This picture shows the entrance of Baghdad International Airport on March 14, 2023 in Baghdad. (AFP file photo)
  • Last month, Prime Minister Mohamed Shia Al-Sudani’s media office said an IFC study showed “a compound annual growth rate of 15.7 percent in air traffic” in recent years, with over 3.4 million passengers arriving in Baghdad in 2023

BAGHDAD: Iraqi authorities called on international private sector companies to bid for the expansion and operation of Baghdad’s international airport after years of neglect in the conflict-scarred country.
In September, the government signed an agreement with the World Bank’s International Finance Corporation (IFC) to invite private companies to upgrade Iraq’s main airport.
Iraq “is launching a two-stage public tender to select a private partner to rehabilitate, expand, finance, operate, and maintain Baghdad International Airport under a long-term Public-Private Partnership (PPP) contract,” according to the official document calling for bidders and seen by AFP Tuesday.
It is the “first time that the Iraqi government, in cooperation with the IFC, opens its airports to private international investment,” Farhad Alaaldin, the prime minister’s foreign affairs adviser, told AFP.

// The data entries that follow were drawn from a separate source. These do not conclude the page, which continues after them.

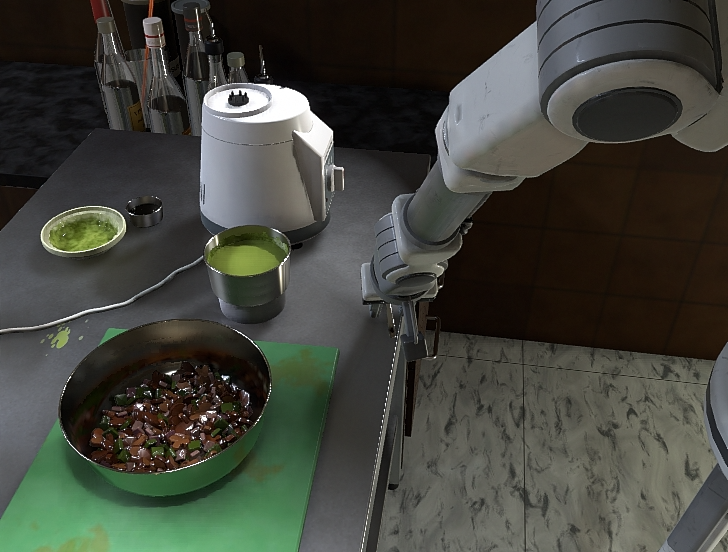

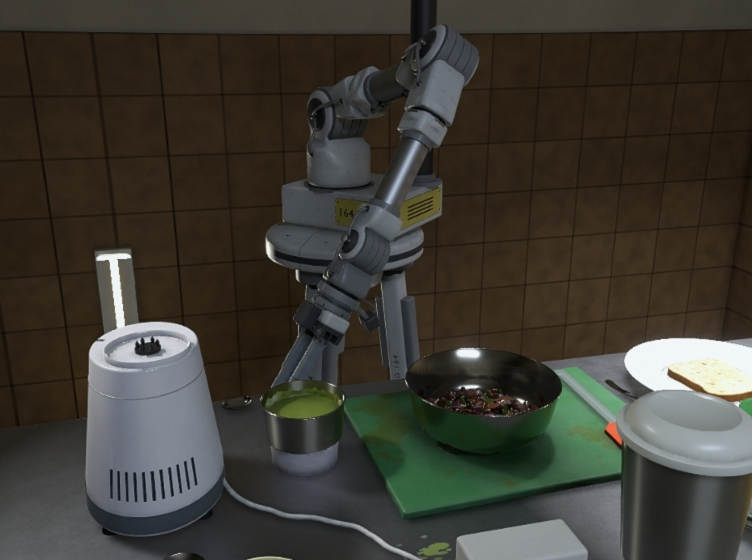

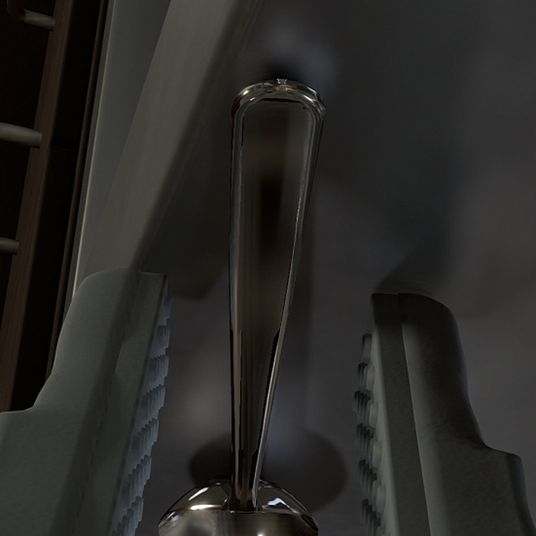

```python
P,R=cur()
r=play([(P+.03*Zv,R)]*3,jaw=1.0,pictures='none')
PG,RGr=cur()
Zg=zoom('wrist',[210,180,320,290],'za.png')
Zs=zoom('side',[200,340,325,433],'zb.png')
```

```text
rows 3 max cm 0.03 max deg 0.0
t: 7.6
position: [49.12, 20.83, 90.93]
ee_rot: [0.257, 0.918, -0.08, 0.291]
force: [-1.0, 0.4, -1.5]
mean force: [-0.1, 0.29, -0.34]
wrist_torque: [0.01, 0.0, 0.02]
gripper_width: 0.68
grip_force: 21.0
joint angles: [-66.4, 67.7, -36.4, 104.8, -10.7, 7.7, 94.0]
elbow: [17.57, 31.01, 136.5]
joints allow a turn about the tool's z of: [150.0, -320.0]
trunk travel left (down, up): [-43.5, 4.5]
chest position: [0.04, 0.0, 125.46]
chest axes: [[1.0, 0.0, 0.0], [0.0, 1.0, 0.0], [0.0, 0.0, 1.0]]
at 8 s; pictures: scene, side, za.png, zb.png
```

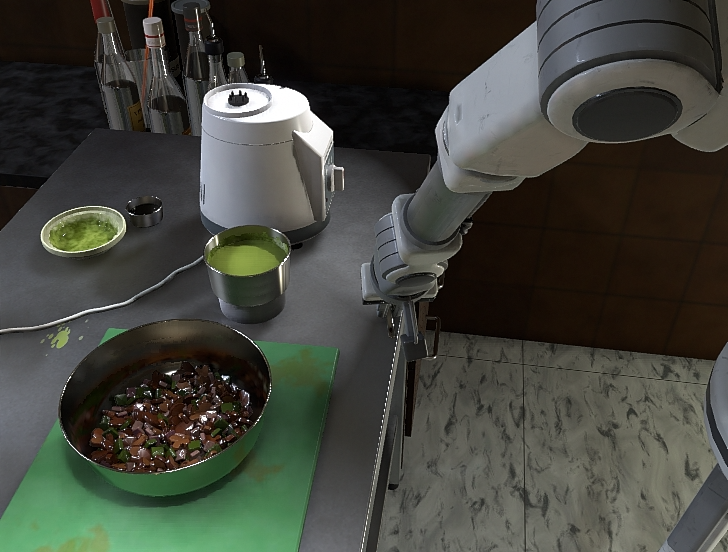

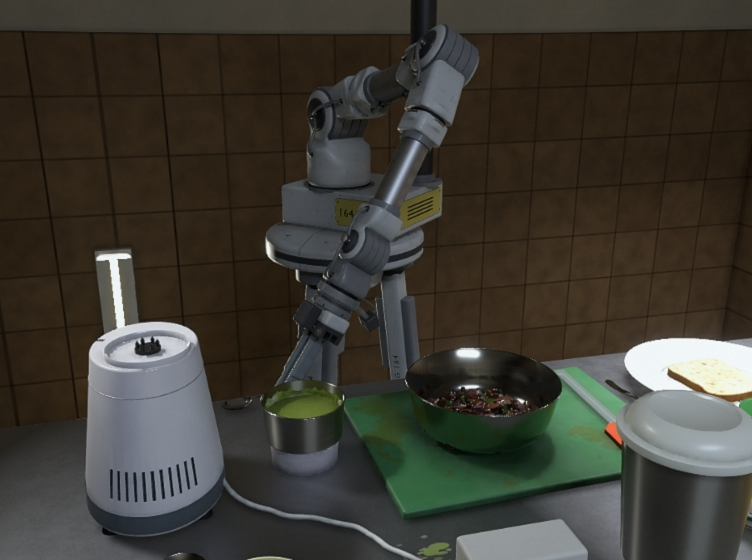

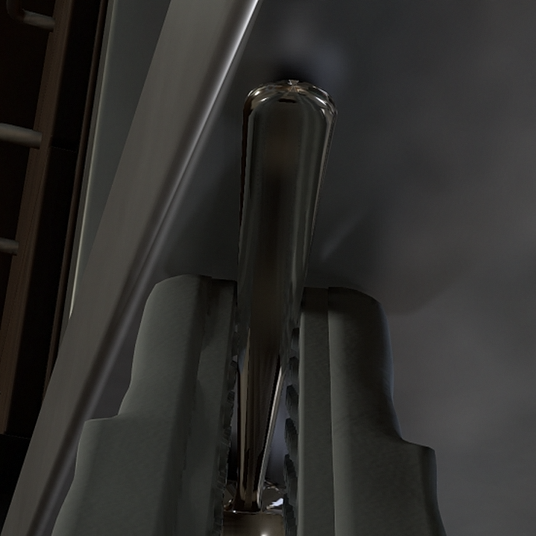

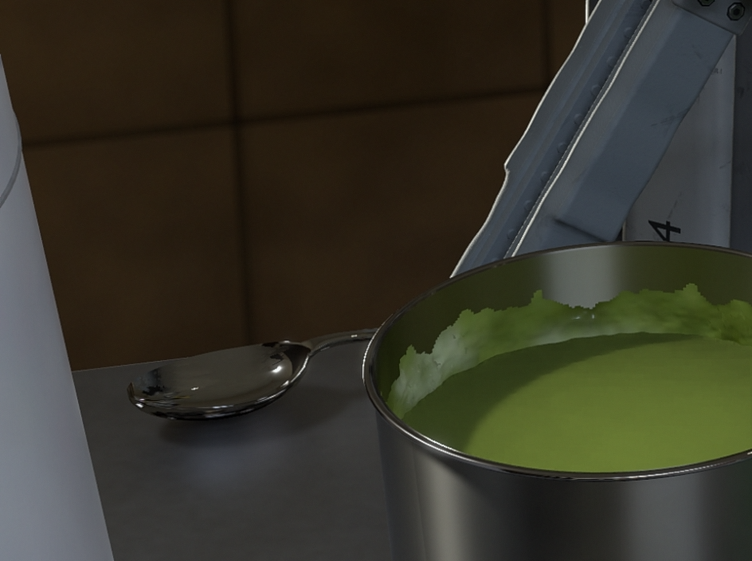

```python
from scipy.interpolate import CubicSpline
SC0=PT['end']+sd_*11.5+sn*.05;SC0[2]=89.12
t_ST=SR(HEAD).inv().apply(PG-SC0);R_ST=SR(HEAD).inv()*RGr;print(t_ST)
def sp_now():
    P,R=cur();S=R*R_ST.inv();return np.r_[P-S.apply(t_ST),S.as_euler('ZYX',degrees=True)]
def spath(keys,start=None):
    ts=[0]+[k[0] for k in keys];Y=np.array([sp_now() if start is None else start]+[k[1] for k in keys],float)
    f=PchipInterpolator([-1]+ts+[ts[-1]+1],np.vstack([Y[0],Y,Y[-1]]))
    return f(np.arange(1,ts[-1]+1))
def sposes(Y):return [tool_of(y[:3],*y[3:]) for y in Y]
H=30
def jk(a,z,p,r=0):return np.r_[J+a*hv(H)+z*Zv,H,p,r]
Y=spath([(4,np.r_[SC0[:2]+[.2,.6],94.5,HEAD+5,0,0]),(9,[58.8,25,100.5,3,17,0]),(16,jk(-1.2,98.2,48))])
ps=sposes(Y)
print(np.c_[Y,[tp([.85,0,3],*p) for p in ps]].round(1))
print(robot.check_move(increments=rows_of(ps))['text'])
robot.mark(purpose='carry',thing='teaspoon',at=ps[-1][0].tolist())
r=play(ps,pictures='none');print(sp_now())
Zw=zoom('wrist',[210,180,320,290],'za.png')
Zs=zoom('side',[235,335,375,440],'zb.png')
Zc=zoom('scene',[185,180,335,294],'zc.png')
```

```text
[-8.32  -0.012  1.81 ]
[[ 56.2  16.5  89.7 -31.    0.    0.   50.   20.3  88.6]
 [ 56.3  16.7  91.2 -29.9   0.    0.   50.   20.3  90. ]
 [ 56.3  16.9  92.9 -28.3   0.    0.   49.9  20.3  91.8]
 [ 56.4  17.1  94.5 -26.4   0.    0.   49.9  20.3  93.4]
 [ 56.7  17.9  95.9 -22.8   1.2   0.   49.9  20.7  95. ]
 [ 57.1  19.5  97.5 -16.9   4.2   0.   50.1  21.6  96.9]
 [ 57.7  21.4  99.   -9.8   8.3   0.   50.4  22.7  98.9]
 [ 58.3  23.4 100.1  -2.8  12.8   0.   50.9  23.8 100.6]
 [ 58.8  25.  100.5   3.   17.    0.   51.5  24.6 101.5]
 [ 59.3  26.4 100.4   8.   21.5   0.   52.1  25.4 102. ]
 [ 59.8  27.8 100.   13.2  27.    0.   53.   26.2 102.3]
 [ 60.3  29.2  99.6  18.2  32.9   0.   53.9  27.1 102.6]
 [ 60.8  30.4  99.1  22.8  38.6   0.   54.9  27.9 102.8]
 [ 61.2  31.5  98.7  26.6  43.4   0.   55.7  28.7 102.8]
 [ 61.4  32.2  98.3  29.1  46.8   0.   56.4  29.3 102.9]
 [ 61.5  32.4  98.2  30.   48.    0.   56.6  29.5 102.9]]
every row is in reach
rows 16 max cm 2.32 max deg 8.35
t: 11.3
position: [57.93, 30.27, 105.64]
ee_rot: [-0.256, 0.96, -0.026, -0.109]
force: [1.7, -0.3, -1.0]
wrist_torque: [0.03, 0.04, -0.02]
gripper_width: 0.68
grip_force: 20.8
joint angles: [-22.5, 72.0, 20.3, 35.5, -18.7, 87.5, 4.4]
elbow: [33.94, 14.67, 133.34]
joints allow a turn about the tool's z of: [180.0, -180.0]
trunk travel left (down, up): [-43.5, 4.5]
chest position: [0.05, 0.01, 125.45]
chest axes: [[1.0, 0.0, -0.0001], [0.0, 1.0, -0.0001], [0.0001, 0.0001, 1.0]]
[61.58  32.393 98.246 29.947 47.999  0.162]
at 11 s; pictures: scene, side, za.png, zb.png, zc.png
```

It is “a step that will elevate the aviation sector to international standards,” he added.
The deadline to submit bids is September 12, and the winner “is expected to modernize and rehabilitate the airport infrastructure, expand passenger and cargo terminal facilities... and operate and maintain the airport in line with international best practice,” the document added.

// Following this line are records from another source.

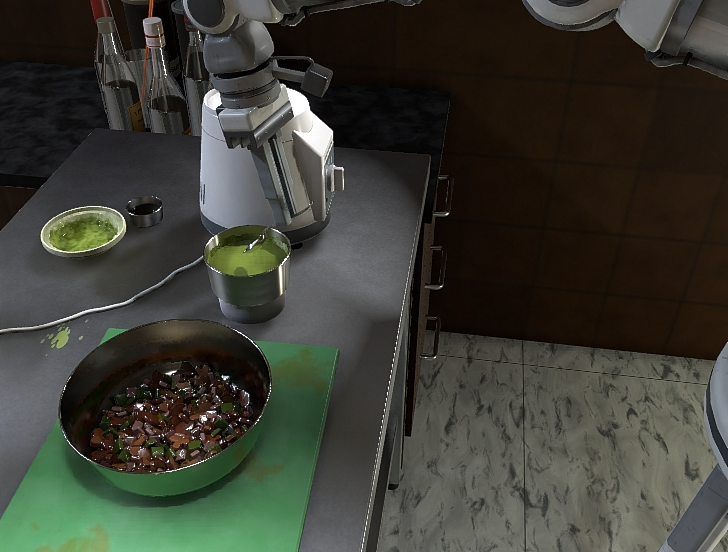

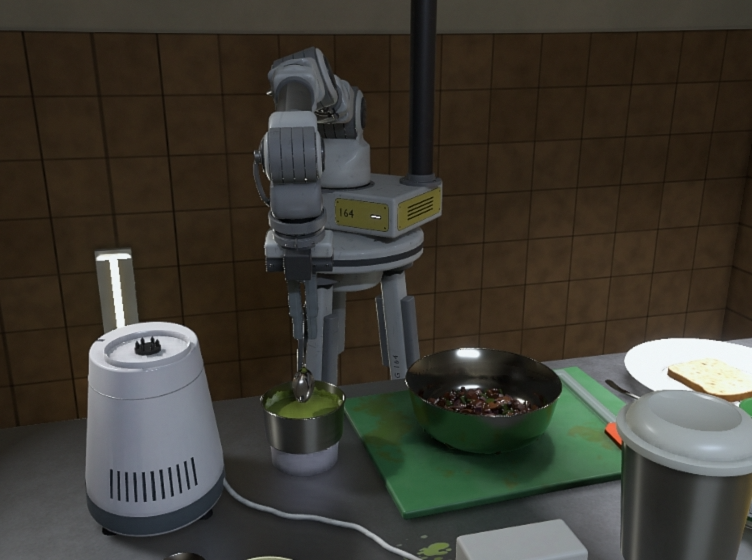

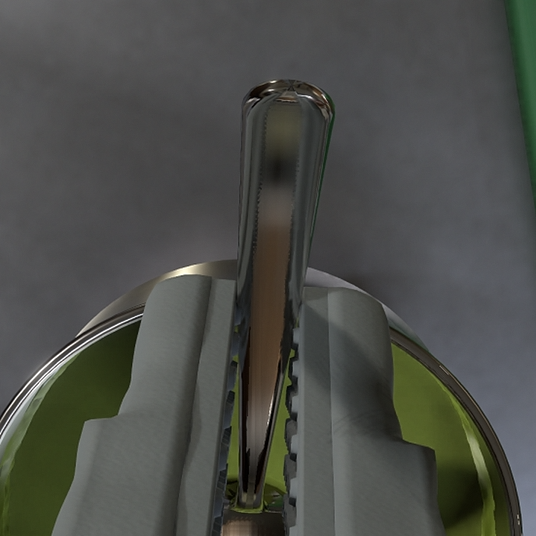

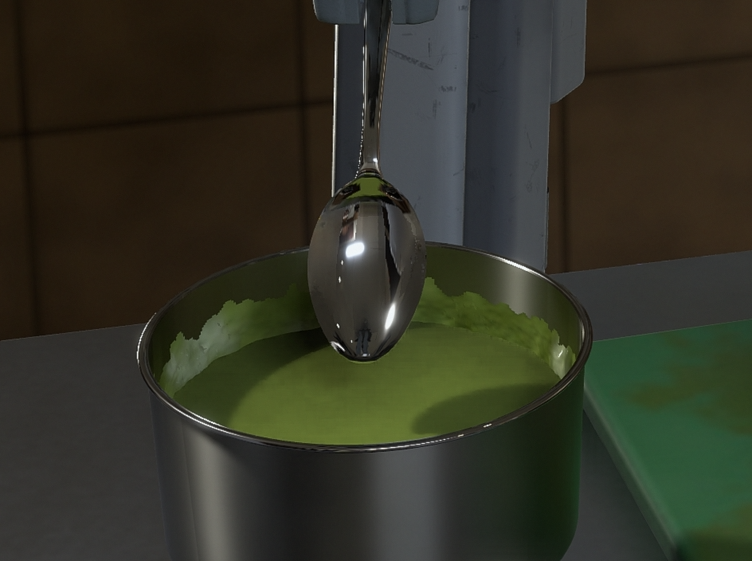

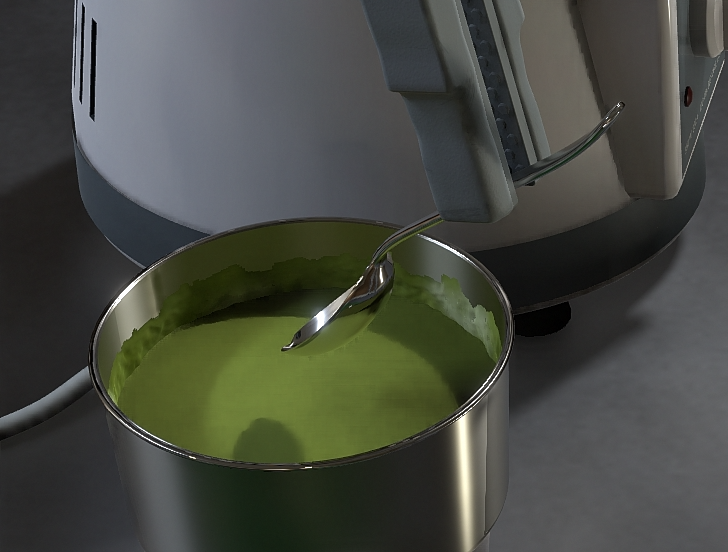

The IFC, according to the document, “is acting as the lead transaction adviser for this PPP project.”
Alaaldin said the tender process relies “on the IFC to have oversight over the project from its inception and to work on the economic model.”

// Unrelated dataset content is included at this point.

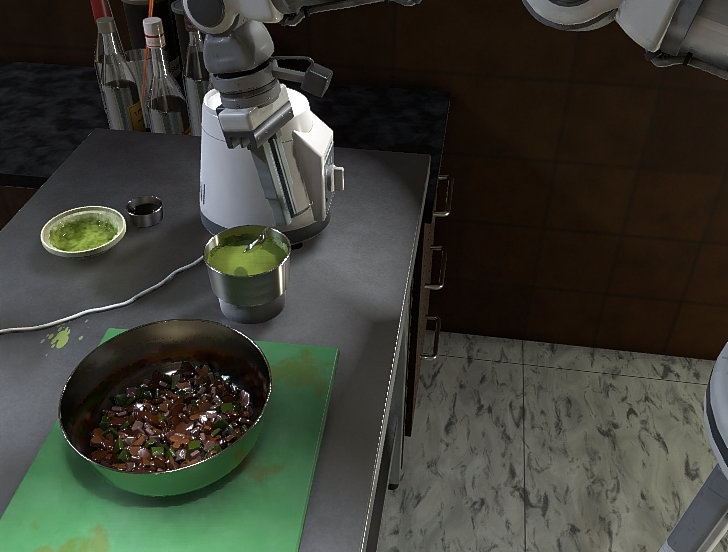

The IFC’s involvement, it is hoped, will “give more confidence to the world class companies to bid,” Alaaldin said.
“Iraq is open for business and inward investment is on the rise,” he added.
Last month, Prime Minister Mohamed Shia Al-Sudani’s media office said an IFC study showed “a compound annual growth rate of 15.7 percent in air traffic” in recent years, with over 3.4 million passengers arriving in Baghdad in 2023.
It said the IFC proposed building a new terminal to increase airport capacity to up to nine million passengers per year.
Baghdad’s airport has undergone no substantial renovations since it opened in the early 1980s under dictator Saddam Hussein’s rule.
It was closed in the 1990s due to international sanctions, forcing people to travel by land to neighboring Jordan to catch their flights.
Baghdad airport is quickly overwhelmed when travel peaks, and its three terminals are equipped with only basic amenities.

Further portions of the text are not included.